BLOG: Will higher interest rates damage estate agents’ businesses?

Drawing on his experience of previous financial wobbles, the Glentree Estates boss looks at what the Bank of England and Chancellor Hunt's activities will mean for the housing market.

bank of england interest rates

Now that interest rises have increased substantially, the Bank of England has been cranking up interest rates as it tries to reduce inflation, which at present is at circa 10%.

Chancellor Hunt is raising taxes and cutting government expenditure to address the debt void created by Covid and presently, the underwriting of the energy crisis.

But how will this all affect the residential property market and where is it all heading?

I am trying not to be a ‘contrarian’, so I would like to be the bearer of some glad tidings amongst all this doom-mongering.

Let’s start with inflation. Yes, it is eyewatering, but as any economist will tell you, it is a lagging indicator and the good news is that world prices of energy costs, commodities, raw materials, shipping and transport costs are significantly down from the heights of a few months ago.

While the underpinning of energy costs may be hugely expensive for the Treasury, all these factors will have a deflationary effect.

Interest rates

Also, 80% of mortgagees are on a fixed rate and therefore the present hikes will not influence sentiment, or affordability, for one to two years.

The UK follows the American economic model and over ‘the pond’ inflation is coming down, and pundits here are predicting that inflation in the UK will be circa 4% next year and, although interest rates have risen a great deal in a short time, they will peak during 2023 at around 4% or 5%, so as not to exacerbate the shallow recession that we are entering now.

Once inflation is under control it is reasonable to assume that interest rates will move down again, having had their beneficial effects, since increased taxes will carry on calming things down.

In the UK we build at least 150,000 homes less than the optimum needed to keep control of property price inflation.

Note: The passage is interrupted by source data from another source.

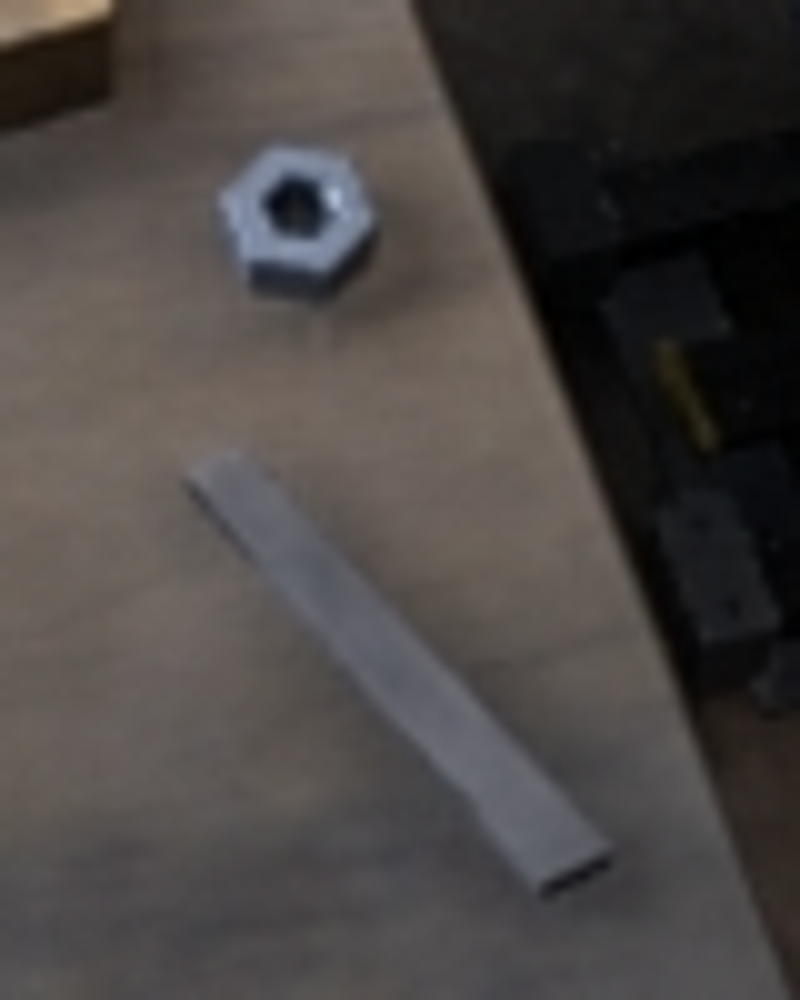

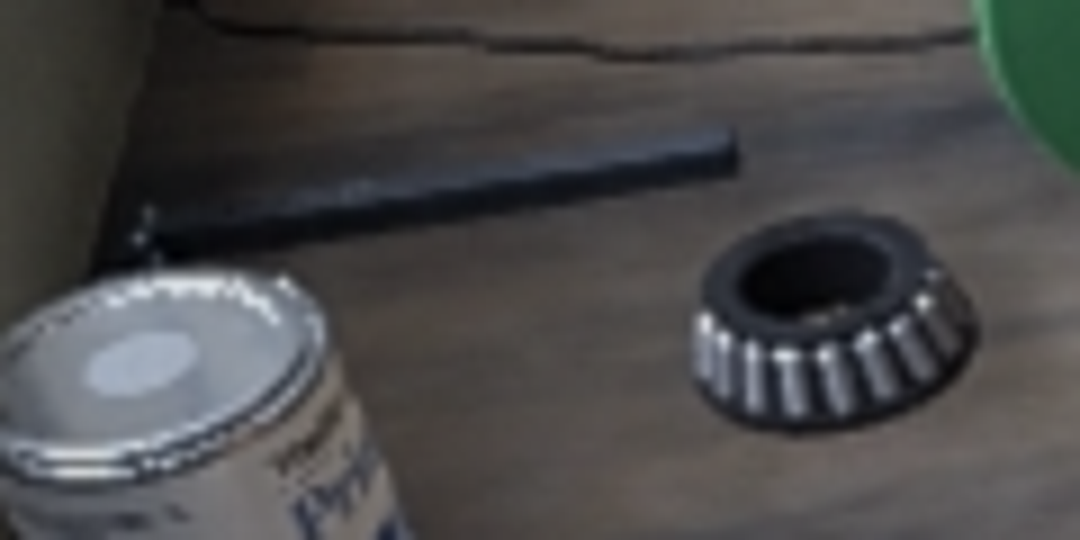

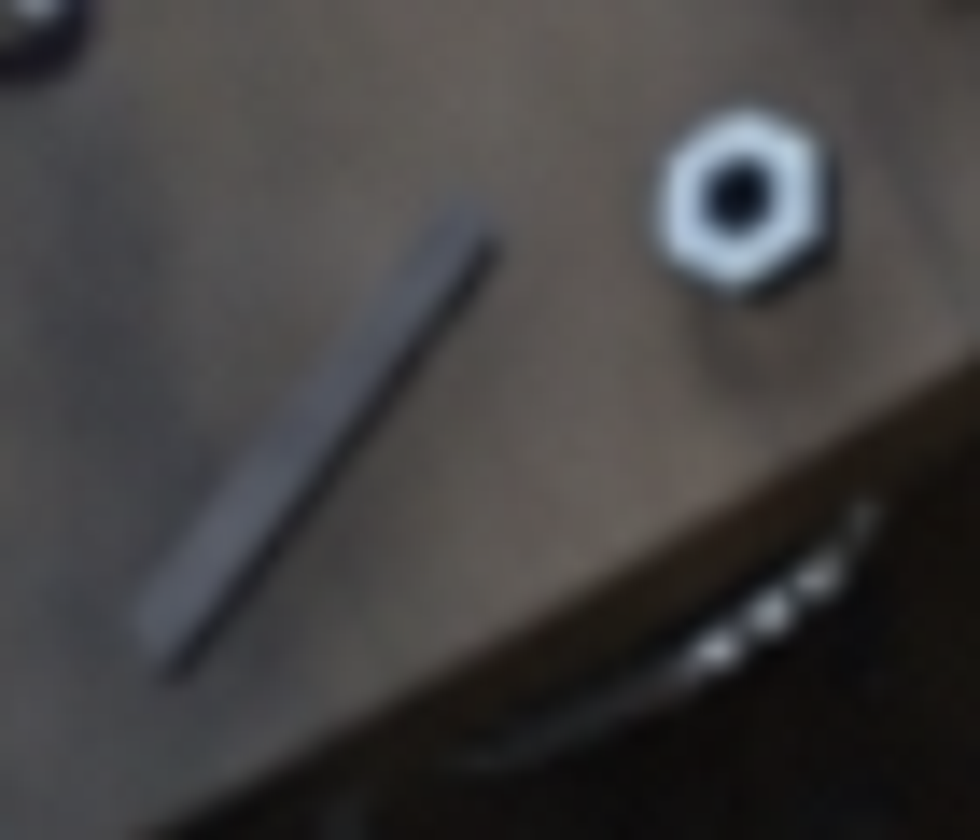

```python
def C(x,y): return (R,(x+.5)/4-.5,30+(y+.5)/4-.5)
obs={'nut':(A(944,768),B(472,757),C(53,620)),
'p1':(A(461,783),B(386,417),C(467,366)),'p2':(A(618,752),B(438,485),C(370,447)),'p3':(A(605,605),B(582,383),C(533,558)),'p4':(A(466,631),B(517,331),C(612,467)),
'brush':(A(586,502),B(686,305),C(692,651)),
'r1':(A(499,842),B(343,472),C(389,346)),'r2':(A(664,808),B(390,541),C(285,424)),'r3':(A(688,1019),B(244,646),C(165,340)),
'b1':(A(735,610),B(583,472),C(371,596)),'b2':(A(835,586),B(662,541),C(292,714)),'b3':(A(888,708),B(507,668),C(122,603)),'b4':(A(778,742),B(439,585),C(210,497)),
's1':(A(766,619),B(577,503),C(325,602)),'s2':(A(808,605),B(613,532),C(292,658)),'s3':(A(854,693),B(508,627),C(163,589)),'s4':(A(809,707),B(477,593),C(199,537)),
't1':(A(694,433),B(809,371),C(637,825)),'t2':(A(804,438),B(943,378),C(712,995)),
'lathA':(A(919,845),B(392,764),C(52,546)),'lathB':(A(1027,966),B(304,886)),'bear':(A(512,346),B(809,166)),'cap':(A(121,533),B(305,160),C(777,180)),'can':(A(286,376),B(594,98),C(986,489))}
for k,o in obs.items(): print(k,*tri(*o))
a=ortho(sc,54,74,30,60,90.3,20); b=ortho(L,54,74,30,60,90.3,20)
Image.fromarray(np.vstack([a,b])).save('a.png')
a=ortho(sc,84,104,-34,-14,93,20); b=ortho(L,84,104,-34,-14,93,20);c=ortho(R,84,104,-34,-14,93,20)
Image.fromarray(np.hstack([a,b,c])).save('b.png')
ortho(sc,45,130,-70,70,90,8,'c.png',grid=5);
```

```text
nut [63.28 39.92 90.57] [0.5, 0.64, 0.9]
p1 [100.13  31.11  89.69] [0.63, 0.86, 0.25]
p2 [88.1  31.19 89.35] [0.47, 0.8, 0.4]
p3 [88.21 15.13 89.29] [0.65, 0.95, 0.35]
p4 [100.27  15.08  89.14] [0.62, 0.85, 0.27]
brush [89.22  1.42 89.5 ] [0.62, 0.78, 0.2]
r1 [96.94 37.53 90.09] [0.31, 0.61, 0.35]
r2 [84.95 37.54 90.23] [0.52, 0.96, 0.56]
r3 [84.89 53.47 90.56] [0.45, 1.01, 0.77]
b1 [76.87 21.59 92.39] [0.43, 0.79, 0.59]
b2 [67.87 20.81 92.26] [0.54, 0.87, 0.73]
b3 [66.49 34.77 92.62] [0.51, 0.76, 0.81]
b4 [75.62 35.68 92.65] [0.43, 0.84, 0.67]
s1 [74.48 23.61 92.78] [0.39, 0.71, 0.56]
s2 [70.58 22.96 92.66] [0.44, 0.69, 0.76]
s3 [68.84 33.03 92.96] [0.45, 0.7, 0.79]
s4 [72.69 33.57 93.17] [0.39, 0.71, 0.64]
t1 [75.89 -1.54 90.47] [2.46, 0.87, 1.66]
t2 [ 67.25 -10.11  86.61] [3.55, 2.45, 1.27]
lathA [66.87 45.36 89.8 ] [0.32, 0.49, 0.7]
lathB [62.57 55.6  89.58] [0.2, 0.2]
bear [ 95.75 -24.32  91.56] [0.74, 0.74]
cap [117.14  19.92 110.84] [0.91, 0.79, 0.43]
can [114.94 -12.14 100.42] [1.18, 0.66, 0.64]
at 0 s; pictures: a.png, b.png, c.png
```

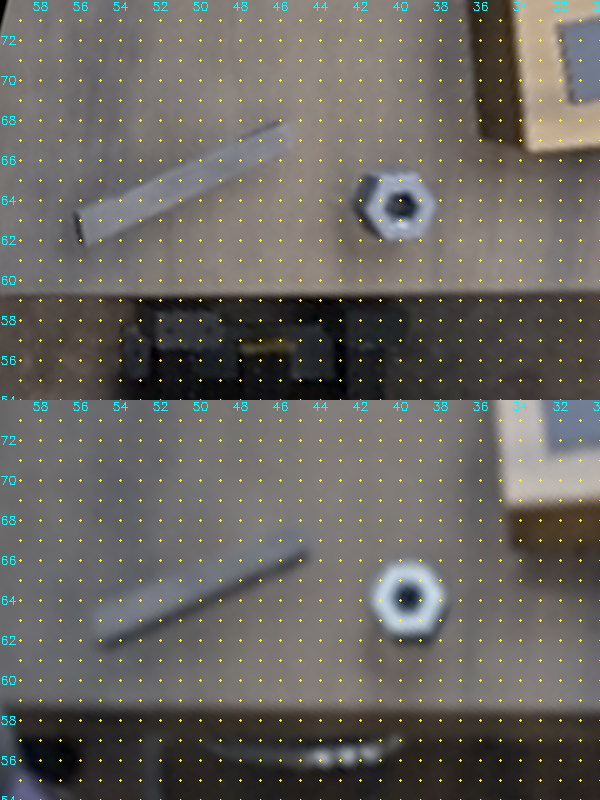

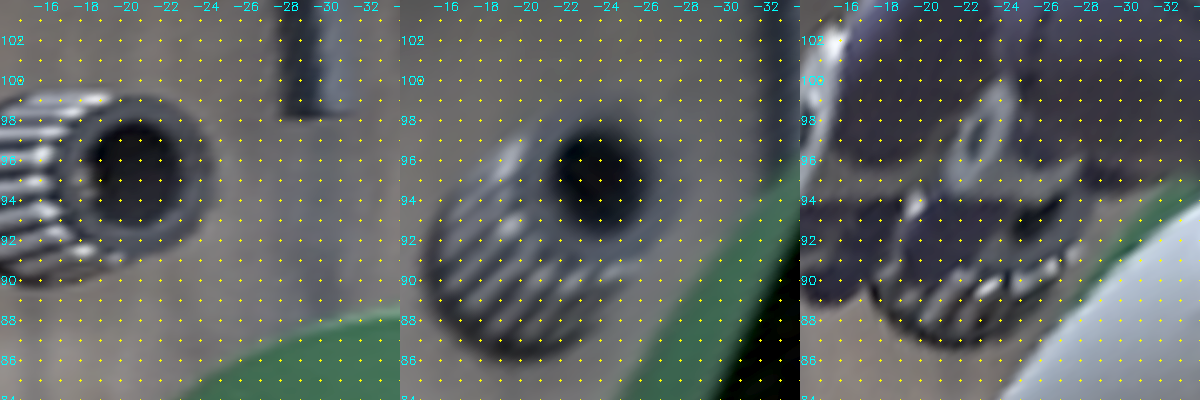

This will underpin any fears of a housing price crash, since the unemployment rate is hardly a worry, people, generally, feel secure in their jobs and will receive in the private and public sector an average of 5% wage increases to counteract inflation.  This will also ensure stability of the property market.

Applicant drop

As to the [London] middle market of between £1 million and £3 million, a few months ago, at the peak of the market, you would have had some 40 applicants over a property resulting in around five offers. Today you would get 20 appointments to inspect and offer.

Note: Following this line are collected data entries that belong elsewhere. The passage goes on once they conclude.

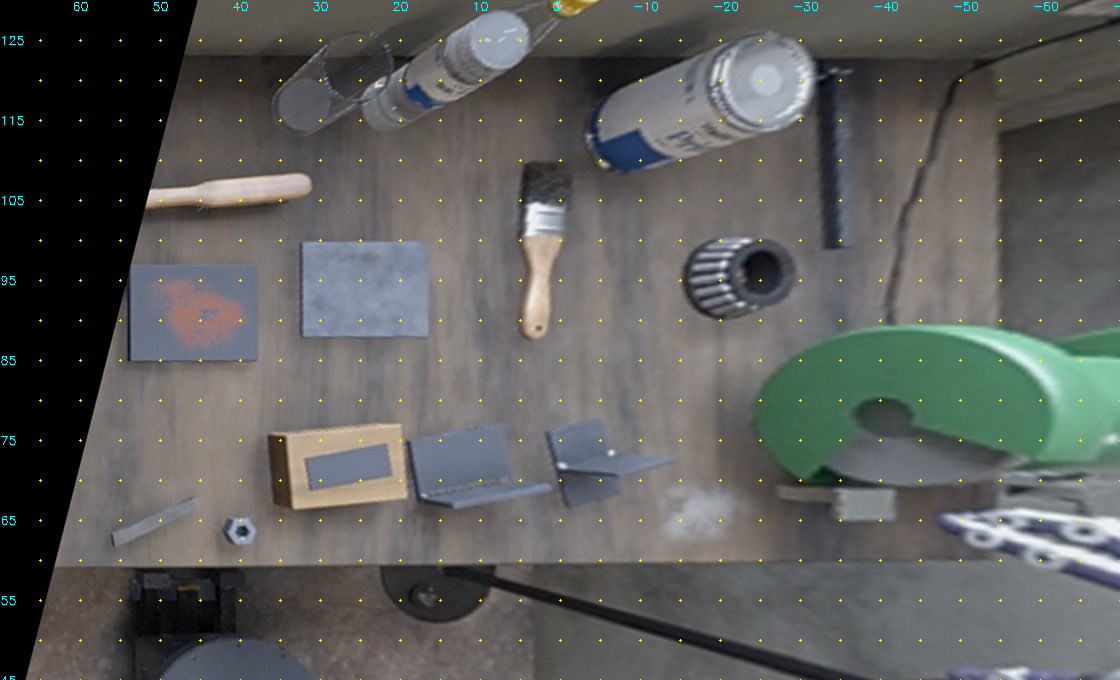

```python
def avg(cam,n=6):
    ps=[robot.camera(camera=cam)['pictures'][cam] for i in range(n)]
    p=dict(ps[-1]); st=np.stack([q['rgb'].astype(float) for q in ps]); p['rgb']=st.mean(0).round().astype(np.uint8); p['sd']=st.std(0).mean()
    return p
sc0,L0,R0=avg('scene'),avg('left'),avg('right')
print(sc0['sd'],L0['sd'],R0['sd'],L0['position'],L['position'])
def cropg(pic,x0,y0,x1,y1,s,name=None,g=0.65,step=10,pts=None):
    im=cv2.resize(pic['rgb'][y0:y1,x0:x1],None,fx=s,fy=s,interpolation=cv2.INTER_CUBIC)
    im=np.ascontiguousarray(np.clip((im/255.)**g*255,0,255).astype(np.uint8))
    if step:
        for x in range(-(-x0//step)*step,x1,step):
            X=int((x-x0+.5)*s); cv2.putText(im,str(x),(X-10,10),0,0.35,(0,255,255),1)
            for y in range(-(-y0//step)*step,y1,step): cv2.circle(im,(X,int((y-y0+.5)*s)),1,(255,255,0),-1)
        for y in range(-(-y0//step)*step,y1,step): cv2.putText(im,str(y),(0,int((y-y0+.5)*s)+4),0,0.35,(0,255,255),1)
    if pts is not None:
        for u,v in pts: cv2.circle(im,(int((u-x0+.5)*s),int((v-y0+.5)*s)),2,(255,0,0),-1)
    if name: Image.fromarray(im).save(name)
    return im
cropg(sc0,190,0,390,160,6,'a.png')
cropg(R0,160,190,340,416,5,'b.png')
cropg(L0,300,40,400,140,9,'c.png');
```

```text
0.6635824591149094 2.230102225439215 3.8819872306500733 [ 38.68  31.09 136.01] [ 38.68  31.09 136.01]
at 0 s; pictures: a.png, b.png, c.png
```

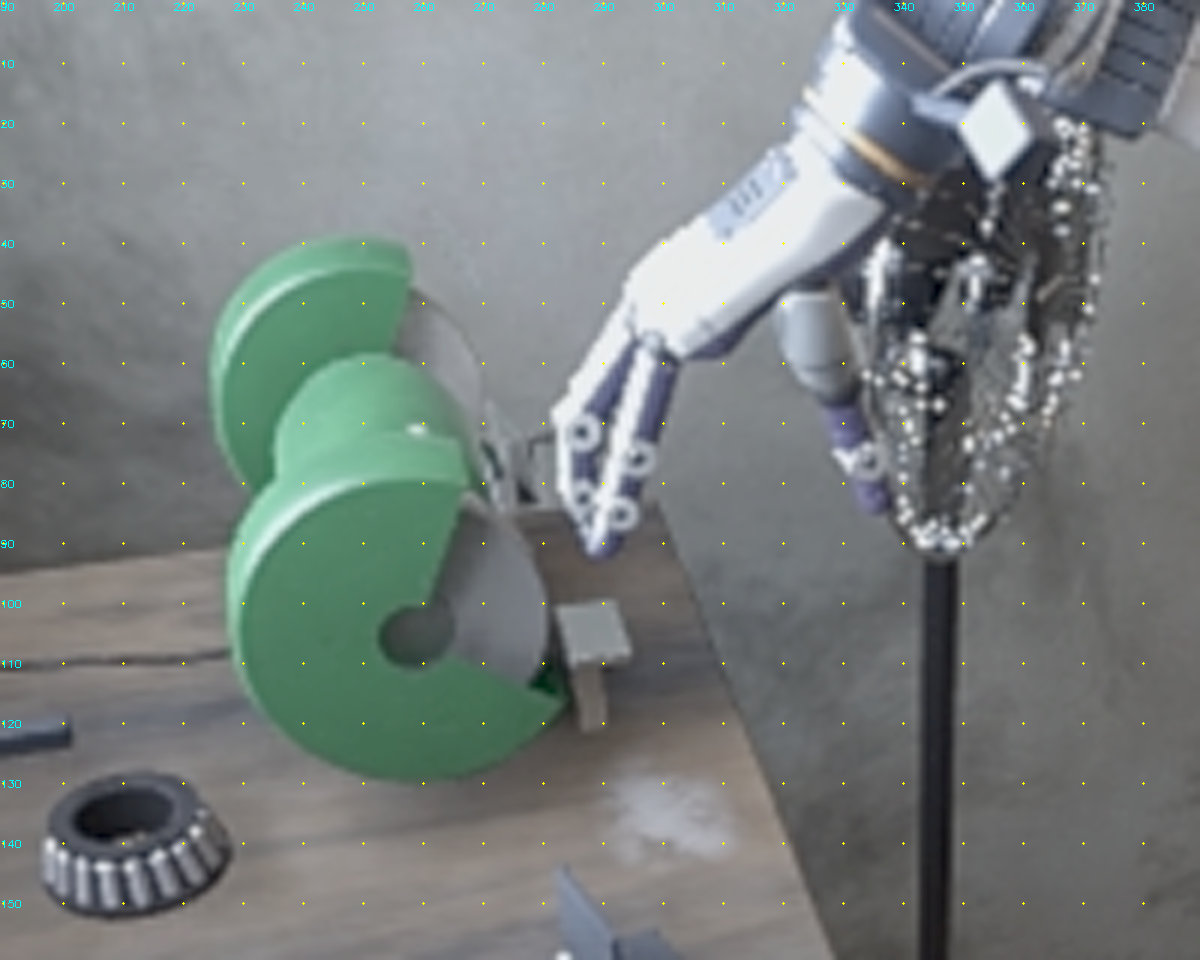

Nevertheless, my agency Glentree has been busier during the past six weeks for the middle to top end of the market than we have over the past three months with the sale price in Northwest London being about £1,070 per square foot on average.

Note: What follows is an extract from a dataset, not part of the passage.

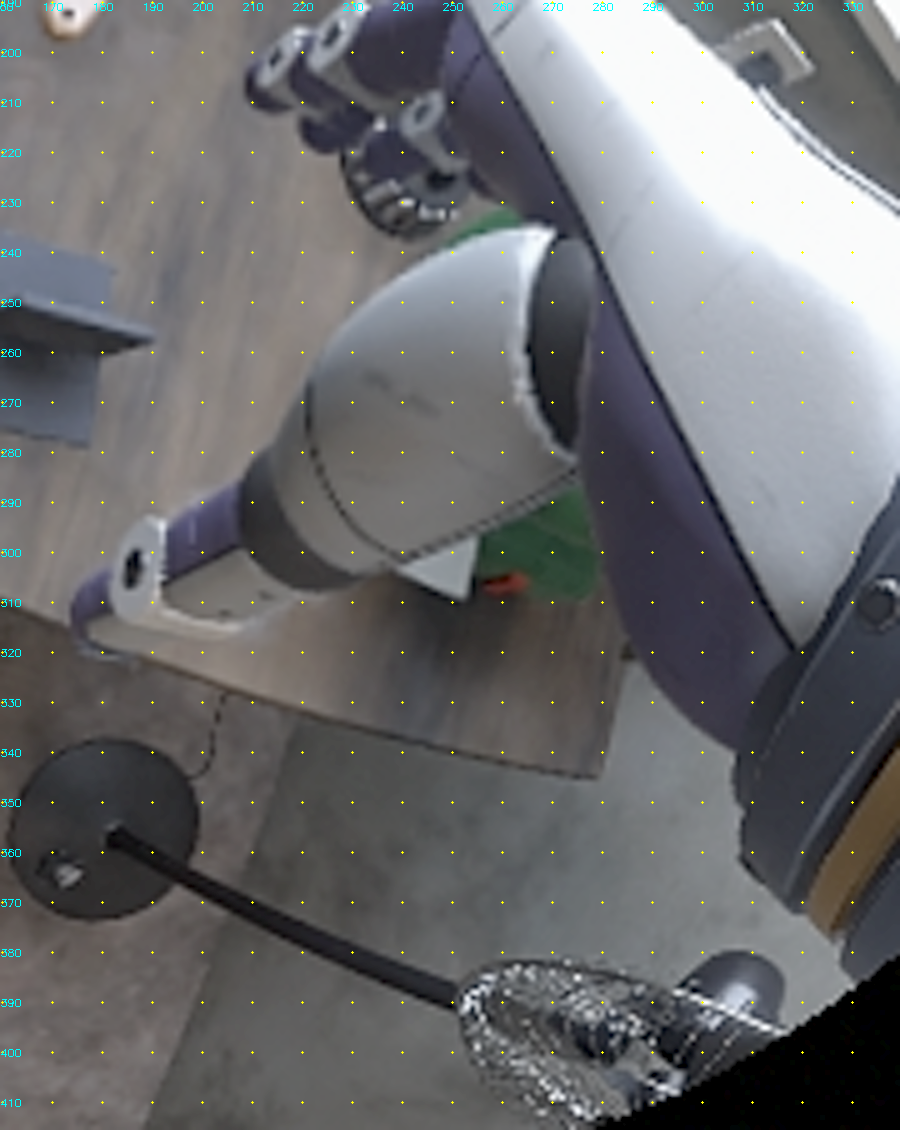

Properties in the lower to middle market take about three months to sell, with properties over £10 million taking up to three years.

Sale prices are approximately 13% up from asking prices according to our data. The cheap pound is a great allure for anyone lucky enough to have dollars and foreign investors are coming back into the water having been absent for a little while.

We sold a property recently for approximately £10 million in Bishops Avenue in a matter of 28 days from instruction, which gives you an illustration that people still feel very confident.

I think the predictions of a long and drawn-out recession are overdone and I see the property market moving sideways for a while.

Issues such as negative equity and repossessions of homes should therefore not be the biggest worry to the Prime Minister and the Chancellor.


Trevor Abrahmsohn, Glentree Int, imageTrevor Abrahmsohn is founder and MD of London estate agency Glentree.


One Comment

  1. Many of the price rises are now embedded, with basic costs of transport, wages and raw materials not likely to come down at all.

    As wage rises have been gobbled up by inflation, the only assistance for the house buyer outside of lucky London will be interest rates.

    London is an exception to the UK market and hardly representative of most Agents’ businesses.